Does anyone have an Official link to the EVE 64 bit Client or know how to install it?

Just running into irregular dips in FPS using a 32 Bit client and 4 accounts simultaneously @ max graphics.

Computer Specs just in case:

Asus Rampage III Gaming Series Motherboard
Intel i7 @ 3.2GHZ
12GB Ram @ 1600 mhz.
GTX 580 Nvidia GFX 1.5GB
250GB SSD
1TB HD containing eve clients.
Windows 7
All drivers up to date.
Malak Dawnfire
Unquestionable Prosperity
Grand Inquisitors Federation
#2 - 2013-05-18 08:36:07 UTC
There's a 64 bit client? Shocked
Jack Miton
School of Applied Knowledge
Caldari State
#3 - 2013-05-18 08:37:27 UTC
move your eve clients onto your primary HDD for starters.

There is no Bob.

Stuck In Here With Me:  http://sihwm.blogspot.com.au/

Down the Pipe:  http://feeds.feedburner.com/CloakyScout

Levonticus
Deep Core Mining Inc.
Caldari State
#4 - 2013-05-18 08:41:13 UTC
Jack Miton wrote:
move your eve clients onto your primary HDD for starters.
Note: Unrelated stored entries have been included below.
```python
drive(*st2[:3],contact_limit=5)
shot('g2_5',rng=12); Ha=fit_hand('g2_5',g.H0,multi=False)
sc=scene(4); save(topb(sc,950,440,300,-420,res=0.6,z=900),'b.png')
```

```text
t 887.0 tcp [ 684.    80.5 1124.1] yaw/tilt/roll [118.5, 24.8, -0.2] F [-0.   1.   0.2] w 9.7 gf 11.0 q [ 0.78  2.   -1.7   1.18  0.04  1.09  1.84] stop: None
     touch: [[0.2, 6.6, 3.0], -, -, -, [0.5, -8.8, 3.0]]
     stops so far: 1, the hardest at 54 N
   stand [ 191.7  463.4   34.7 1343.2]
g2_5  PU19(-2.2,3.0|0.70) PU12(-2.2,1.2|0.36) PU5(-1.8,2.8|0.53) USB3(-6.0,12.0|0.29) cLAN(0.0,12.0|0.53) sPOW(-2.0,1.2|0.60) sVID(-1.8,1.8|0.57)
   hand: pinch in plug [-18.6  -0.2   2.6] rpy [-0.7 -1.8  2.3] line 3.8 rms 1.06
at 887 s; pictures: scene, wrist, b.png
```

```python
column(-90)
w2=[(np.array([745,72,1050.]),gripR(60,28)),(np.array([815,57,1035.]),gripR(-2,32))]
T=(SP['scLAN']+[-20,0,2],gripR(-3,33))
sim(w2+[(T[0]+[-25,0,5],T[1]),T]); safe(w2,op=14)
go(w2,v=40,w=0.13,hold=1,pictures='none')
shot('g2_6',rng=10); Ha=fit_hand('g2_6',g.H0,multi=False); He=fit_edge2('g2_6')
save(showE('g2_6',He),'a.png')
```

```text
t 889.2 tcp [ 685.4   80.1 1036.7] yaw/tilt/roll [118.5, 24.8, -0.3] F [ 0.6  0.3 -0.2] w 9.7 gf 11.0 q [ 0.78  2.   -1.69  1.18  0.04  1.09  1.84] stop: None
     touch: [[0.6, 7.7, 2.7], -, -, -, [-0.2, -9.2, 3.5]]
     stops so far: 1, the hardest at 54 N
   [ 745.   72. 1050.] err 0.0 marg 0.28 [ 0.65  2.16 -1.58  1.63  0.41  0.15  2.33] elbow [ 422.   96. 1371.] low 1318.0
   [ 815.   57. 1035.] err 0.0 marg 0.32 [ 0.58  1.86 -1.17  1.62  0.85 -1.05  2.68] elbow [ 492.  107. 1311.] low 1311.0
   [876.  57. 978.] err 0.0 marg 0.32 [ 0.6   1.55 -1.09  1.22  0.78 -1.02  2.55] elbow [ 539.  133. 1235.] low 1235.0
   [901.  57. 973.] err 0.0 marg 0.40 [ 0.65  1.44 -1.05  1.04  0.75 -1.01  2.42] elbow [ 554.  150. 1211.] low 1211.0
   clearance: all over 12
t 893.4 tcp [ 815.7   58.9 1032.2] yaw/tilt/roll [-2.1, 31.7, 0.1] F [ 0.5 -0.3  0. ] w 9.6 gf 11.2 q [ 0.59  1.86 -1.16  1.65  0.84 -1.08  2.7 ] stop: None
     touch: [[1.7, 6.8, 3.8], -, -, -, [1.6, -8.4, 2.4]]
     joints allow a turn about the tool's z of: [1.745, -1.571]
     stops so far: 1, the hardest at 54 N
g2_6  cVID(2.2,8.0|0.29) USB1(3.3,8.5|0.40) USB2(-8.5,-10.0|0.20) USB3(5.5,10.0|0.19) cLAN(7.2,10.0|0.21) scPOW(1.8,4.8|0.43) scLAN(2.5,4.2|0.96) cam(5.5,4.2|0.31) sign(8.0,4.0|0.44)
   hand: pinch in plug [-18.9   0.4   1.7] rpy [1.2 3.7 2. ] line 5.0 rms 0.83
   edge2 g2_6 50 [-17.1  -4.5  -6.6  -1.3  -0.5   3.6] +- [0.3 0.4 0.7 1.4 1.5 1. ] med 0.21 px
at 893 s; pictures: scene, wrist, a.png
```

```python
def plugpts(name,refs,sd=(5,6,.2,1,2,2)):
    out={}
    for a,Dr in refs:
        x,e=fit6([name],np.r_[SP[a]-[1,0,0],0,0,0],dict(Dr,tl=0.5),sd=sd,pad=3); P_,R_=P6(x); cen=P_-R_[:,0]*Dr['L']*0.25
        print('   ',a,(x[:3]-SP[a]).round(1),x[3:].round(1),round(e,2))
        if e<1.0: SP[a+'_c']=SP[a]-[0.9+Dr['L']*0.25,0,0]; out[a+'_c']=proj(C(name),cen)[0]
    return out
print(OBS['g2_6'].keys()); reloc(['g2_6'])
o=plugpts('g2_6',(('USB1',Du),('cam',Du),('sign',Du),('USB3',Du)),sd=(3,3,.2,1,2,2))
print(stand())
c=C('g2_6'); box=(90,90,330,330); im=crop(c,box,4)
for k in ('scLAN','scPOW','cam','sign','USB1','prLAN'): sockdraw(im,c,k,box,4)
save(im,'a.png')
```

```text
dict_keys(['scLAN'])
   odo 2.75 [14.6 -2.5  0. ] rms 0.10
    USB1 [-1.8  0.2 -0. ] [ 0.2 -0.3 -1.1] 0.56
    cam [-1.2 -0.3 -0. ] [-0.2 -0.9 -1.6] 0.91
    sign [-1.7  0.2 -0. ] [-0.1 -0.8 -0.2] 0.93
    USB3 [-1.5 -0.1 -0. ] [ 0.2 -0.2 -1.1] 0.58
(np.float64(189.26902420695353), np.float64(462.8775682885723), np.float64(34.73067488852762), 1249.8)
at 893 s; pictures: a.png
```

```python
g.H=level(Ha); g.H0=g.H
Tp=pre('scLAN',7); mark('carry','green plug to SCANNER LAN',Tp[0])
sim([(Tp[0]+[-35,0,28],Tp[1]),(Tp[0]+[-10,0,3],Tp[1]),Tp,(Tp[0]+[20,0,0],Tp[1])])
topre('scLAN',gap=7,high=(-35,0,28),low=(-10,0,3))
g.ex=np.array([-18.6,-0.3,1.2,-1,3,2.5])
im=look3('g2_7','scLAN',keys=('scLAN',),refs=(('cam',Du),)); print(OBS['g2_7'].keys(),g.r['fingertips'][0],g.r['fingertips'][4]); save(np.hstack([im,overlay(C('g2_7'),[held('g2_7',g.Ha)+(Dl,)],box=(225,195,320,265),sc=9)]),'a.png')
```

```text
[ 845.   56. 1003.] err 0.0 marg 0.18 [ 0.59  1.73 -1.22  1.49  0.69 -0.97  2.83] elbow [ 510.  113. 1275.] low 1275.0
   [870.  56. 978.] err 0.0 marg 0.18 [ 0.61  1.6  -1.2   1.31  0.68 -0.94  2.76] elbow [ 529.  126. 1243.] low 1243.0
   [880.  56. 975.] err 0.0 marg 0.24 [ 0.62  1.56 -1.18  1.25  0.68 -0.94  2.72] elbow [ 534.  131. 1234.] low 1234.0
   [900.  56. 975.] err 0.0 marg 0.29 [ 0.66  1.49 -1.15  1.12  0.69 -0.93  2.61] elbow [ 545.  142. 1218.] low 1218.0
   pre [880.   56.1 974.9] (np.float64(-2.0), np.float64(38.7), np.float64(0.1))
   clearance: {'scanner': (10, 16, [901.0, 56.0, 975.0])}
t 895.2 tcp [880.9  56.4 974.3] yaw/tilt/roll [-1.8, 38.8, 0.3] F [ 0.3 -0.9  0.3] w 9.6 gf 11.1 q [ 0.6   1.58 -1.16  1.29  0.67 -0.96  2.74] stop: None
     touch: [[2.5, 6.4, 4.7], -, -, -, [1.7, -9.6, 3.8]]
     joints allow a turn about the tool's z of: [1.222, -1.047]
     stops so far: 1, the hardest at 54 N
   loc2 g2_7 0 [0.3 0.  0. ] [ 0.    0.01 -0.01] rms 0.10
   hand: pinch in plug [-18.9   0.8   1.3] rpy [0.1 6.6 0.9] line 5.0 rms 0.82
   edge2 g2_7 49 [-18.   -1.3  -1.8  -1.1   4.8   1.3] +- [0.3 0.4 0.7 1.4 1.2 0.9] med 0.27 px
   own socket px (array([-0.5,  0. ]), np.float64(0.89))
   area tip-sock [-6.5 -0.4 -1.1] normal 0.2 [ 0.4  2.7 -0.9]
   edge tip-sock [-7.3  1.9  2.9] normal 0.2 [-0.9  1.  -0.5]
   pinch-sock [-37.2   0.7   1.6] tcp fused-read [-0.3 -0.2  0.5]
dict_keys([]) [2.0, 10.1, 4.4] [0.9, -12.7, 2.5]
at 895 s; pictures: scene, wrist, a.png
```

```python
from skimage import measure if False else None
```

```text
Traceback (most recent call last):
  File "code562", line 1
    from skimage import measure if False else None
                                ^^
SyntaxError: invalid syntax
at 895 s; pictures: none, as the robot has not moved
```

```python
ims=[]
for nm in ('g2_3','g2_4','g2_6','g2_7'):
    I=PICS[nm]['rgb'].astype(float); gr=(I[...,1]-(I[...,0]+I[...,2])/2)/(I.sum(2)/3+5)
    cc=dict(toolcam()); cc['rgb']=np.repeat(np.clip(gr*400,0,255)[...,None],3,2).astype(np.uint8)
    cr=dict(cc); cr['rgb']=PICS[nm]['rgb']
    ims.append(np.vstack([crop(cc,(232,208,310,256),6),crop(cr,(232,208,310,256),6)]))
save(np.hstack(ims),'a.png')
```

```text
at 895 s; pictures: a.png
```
Not really an issue with the transfer speed I have on the secondary drive 6.0Gb/s.
Taria Katelo
Doomheim
#5 - 2013-05-18 08:56:17 UTC  |  Edited by: Taria Katelo
64 bit won't help you at all with your performance issues, especially considering you only have 12 GB of ram. if they are going to create a 64 bit client 4 instances will probably eat your RAM. upgrade your ****** graphics card and when (if ever) they have a 64 bit client get more RAM.

or better yet, do it like me get a 24+ GB of RAM and move the eve client onto a RAM Disk or at least move it onto your SSD...
your response to the other guy, who already said you should move it there, really shows that you have no clue how stuff works (well asking for a 64 bit client in hopes your performance would get better actually showed it too). Your transfer speed from your 1TB HDD doesnt matter, you can have 3217941 Gb/s transfer speed and it would still suck because HDDs still have to spin, find your data and all that stuff before they can use the transfer connection.

Of course the SSD won't really help with your fps problems but it will significantly reduce the time needed to load grid and jump. (RAM Disk is even better)
Lost Hamster
Hamster Holding Corp
#6 - 2013-05-18 09:00:09 UTC  |  Edited by: Lost Hamster
64bit client would have the only advantage that it could use more than 4gb ram.
However since the eve client only use about 1gb ram, there is no point to move it to 64bit version.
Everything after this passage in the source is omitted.